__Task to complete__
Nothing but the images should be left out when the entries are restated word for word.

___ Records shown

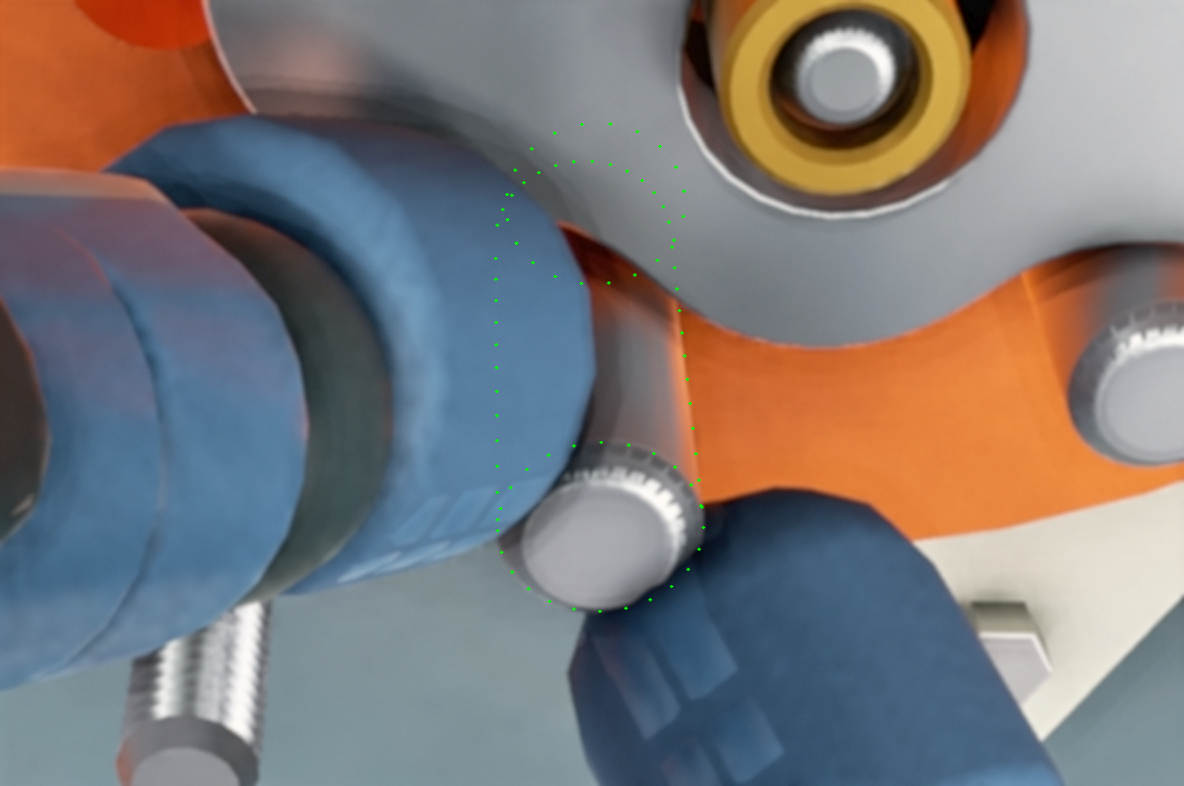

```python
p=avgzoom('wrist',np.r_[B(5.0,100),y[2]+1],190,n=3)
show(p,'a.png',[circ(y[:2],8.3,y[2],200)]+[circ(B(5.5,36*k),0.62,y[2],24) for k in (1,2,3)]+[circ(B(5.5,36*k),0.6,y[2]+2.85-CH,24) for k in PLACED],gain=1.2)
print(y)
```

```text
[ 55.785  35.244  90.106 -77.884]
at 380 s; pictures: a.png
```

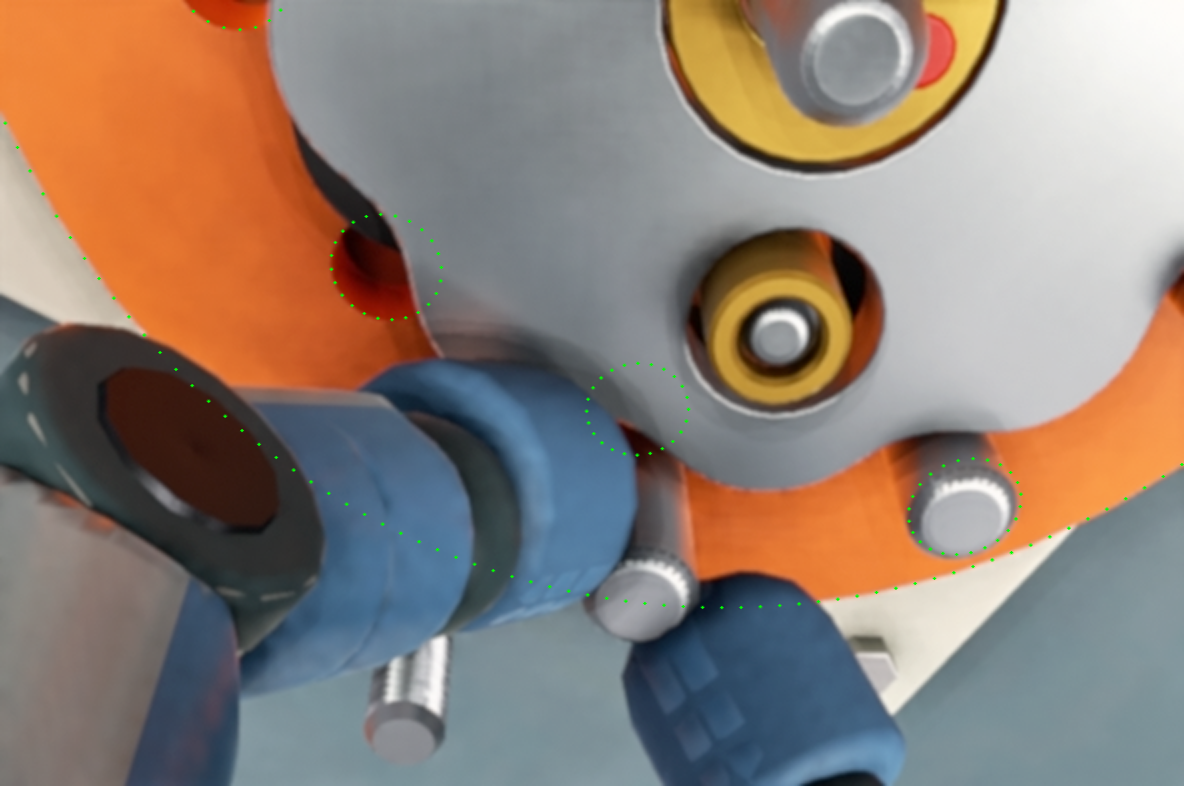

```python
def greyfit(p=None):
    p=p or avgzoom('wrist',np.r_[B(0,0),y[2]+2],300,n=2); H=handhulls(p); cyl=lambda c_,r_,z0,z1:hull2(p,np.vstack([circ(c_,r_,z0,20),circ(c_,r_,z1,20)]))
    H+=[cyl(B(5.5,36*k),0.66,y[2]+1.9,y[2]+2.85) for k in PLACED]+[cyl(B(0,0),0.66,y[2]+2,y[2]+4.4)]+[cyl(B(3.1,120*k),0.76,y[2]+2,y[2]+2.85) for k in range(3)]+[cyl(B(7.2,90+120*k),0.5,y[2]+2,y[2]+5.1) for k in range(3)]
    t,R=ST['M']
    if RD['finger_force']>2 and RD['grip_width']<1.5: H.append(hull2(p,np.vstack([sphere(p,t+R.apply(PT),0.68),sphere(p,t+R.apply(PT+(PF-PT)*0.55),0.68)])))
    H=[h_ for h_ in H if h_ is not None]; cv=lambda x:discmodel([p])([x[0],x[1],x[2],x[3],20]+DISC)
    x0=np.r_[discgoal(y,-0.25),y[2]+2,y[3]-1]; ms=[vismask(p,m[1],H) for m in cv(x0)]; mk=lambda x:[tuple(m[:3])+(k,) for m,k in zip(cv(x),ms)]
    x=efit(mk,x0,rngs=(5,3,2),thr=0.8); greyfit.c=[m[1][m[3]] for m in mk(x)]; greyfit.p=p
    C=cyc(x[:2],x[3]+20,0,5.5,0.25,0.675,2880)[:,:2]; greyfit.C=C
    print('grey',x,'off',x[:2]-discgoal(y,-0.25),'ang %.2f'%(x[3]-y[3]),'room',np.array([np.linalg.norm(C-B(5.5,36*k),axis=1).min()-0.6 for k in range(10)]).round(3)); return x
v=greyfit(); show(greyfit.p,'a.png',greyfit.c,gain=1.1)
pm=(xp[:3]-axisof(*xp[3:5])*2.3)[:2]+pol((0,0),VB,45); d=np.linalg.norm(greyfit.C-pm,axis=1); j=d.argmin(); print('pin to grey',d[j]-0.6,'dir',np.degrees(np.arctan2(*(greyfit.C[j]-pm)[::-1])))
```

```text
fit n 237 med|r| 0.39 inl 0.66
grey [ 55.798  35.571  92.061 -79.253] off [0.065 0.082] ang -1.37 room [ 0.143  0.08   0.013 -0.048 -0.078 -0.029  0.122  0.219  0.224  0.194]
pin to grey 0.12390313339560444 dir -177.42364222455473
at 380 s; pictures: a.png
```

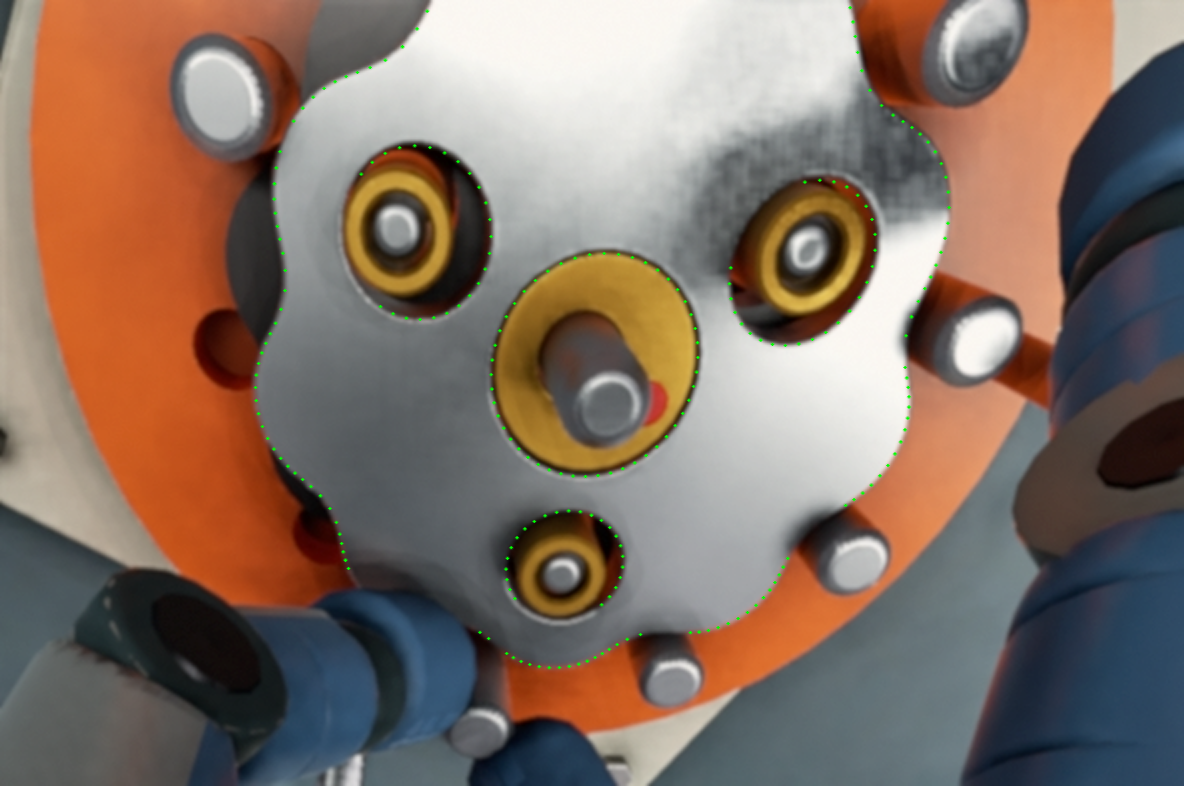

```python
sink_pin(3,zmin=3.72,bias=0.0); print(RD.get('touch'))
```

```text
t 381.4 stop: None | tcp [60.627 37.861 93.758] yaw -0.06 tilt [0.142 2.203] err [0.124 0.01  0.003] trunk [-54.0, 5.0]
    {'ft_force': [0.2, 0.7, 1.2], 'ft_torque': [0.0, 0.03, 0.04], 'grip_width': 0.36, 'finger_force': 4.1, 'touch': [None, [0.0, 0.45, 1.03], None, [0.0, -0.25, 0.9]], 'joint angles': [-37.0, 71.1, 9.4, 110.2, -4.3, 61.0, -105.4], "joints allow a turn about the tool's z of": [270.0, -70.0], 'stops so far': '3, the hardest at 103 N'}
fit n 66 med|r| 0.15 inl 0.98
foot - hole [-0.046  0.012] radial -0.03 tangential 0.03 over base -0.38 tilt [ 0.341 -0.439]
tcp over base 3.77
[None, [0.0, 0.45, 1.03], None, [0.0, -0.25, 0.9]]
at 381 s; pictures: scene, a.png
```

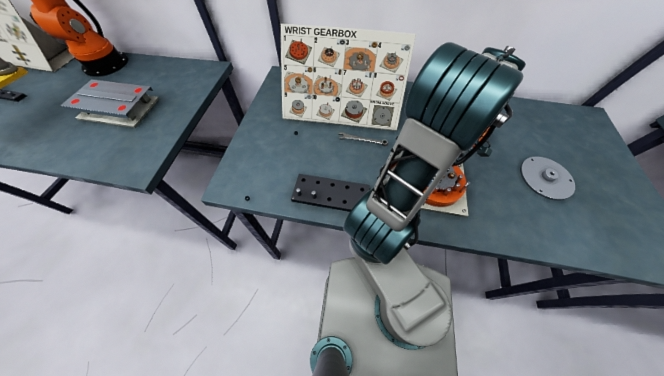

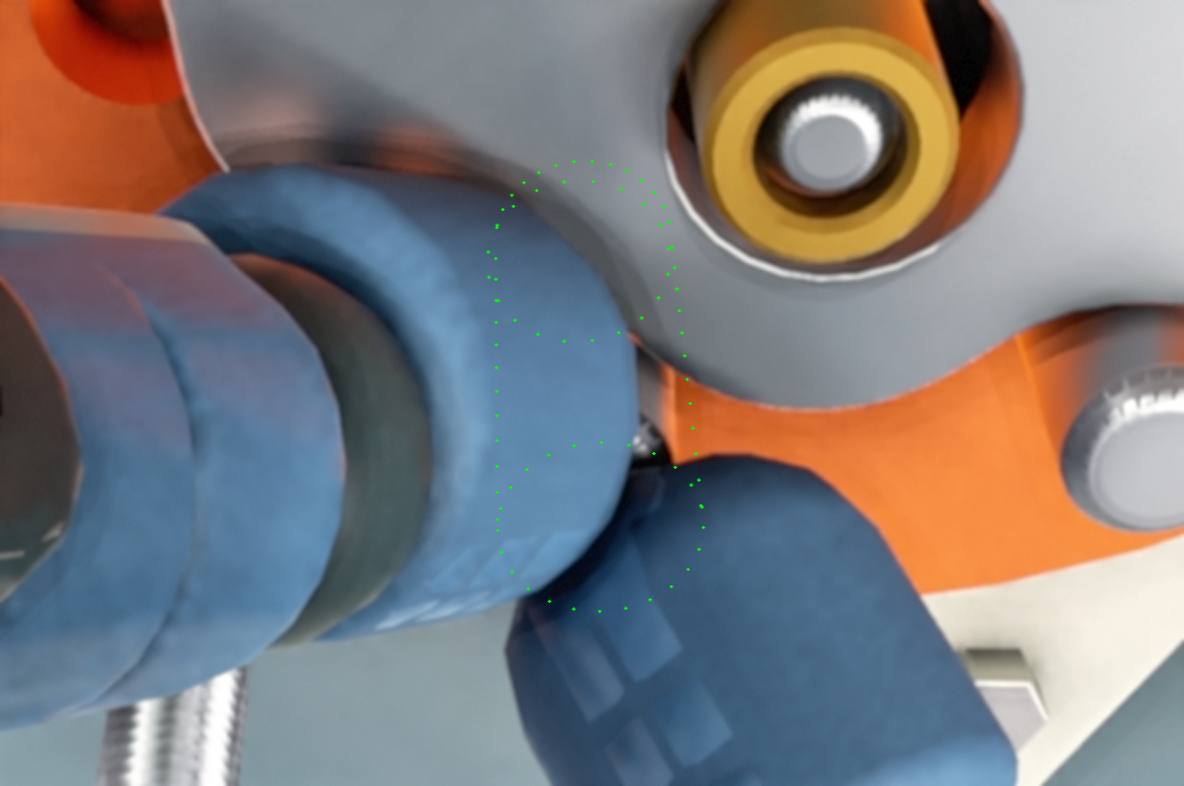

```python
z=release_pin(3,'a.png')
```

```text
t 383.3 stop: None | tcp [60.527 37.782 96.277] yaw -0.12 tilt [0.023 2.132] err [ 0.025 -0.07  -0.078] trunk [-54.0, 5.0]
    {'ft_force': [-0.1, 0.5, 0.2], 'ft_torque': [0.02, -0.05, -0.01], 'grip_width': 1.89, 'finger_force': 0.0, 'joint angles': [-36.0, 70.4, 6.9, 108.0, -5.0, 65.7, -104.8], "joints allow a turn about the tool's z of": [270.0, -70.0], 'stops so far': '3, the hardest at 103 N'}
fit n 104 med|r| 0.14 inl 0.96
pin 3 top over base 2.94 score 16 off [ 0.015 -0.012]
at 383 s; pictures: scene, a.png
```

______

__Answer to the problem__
```python
p=avgzoom('wrist',np.r_[B(5.0,100),y[2]+1],190,n=3)
show(p,'a.png',[circ(y[:2],8.3,y[2],200)]+[circ(B(5.5,36*k),0.62,y[2],24) for k in (1,2,3)]+[circ(B(5.5,36*k),0.6,y[2]+2.85-CH,24) for k in PLACED],gain=1.2)
print(y)
```

```text
[ 55.785  35.244  90.106 -77.884]
at 380 s; pictures: a.png
```


```python
def greyfit(p=None):
    p=p or avgzoom('wrist',np.r_[B(0,0),y[2]+2],300,n=2); H=handhulls(p); cyl=lambda c_,r_,z0,z1:hull2(p,np.vstack([circ(c_,r_,z0,20),circ(c_,r_,z1,20)]))
    H+=[cyl(B(5.5,36*k),0.66,y[2]+1.9,y[2]+2.85) for k in PLACED]+[cyl(B(0,0),0.66,y[2]+2,y[2]+4.4)]+[cyl(B(3.1,120*k),0.76,y[2]+2,y[2]+2.85) for k in range(3)]+[cyl(B(7.2,90+120*k),0.5,y[2]+2,y[2]+5.1) for k in range(3)]
    t,R=ST['M']
    if RD['finger_force']>2 and RD['grip_width']<1.5: H.append(hull2(p,np.vstack([sphere(p,t+R.apply(PT),0.68),sphere(p,t+R.apply(PT+(PF-PT)*0.55),0.68)])))
    H=[h_ for h_ in H if h_ is not None]; cv=lambda x:discmodel([p])([x[0],x[1],x[2],x[3],20]+DISC)
    x0=np.r_[discgoal(y,-0.25),y[2]+2,y[3]-1]; ms=[vismask(p,m[1],H) for m in cv(x0)]; mk=lambda x:[tuple(m[:3])+(k,) for m,k in zip(cv(x),ms)]
    x=efit(mk,x0,rngs=(5,3,2),thr=0.8); greyfit.c=[m[1][m[3]] for m in mk(x)]; greyfit.p=p
    C=cyc(x[:2],x[3]+20,0,5.5,0.25,0.675,2880)[:,:2]; greyfit.C=C
    print('grey',x,'off',x[:2]-discgoal(y,-0.25),'ang %.2f'%(x[3]-y[3]),'room',np.array([np.linalg.norm(C-B(5.5,36*k),axis=1).min()-0.6 for k in range(10)]).round(3)); return x
v=greyfit(); show(greyfit.p,'a.png',greyfit.c,gain=1.1)
pm=(xp[:3]-axisof(*xp[3:5])*2.3)[:2]+pol((0,0),VB,45); d=np.linalg.norm(greyfit.C-pm,axis=1); j=d.argmin(); print('pin to grey',d[j]-0.6,'dir',np.degrees(np.arctan2(*(greyfit.C[j]-pm)[::-1])))
```

```text
fit n 237 med|r| 0.39 inl 0.66
grey [ 55.798  35.571  92.061 -79.253] off [0.065 0.082] ang -1.37 room [ 0.143  0.08   0.013 -0.048 -0.078 -0.029  0.122  0.219  0.224  0.194]
pin to grey 0.12390313339560444 dir -177.42364222455473
at 380 s; pictures: a.png
```


```python
sink_pin(3,zmin=3.72,bias=0.0); print(RD.get('touch'))
```

```text
t 381.4 stop: None | tcp [60.627 37.861 93.758] yaw -0.06 tilt [0.142 2.203] err [0.124 0.01  0.003] trunk [-54.0, 5.0]
    {'ft_force': [0.2, 0.7, 1.2], 'ft_torque': [0.0, 0.03, 0.04], 'grip_width': 0.36, 'finger_force': 4.1, 'touch': [None, [0.0, 0.45, 1.03], None, [0.0, -0.25, 0.9]], 'joint angles': [-37.0, 71.1, 9.4, 110.2, -4.3, 61.0, -105.4], "joints allow a turn about the tool's z of": [270.0, -70.0], 'stops so far': '3, the hardest at 103 N'}
fit n 66 med|r| 0.15 inl 0.98
foot - hole [-0.046  0.012] radial -0.03 tangential 0.03 over base -0.38 tilt [ 0.341 -0.439]
tcp over base 3.77
[None, [0.0, 0.45, 1.03], None, [0.0, -0.25, 0.9]]
at 381 s; pictures: scene, a.png
```



```python
z=release_pin(3,'a.png')
```

```text
t 383.3 stop: None | tcp [60.527 37.782 96.277] yaw -0.12 tilt [0.023 2.132] err [ 0.025 -0.07  -0.078] trunk [-54.0, 5.0]
    {'ft_force': [-0.1, 0.5, 0.2], 'ft_torque': [0.02, -0.05, -0.01], 'grip_width': 1.89, 'finger_force': 0.0, 'joint angles': [-36.0, 70.4, 6.9, 108.0, -5.0, 65.7, -104.8], "joints allow a turn about the tool's z of": [270.0, -70.0], 'stops so far': '3, the hardest at 103 N'}
fit n 104 med|r| 0.14 inl 0.96
pin 3 top over base 2.94 score 16 off [ 0.015 -0.012]
at 383 s; pictures: scene, a.png
```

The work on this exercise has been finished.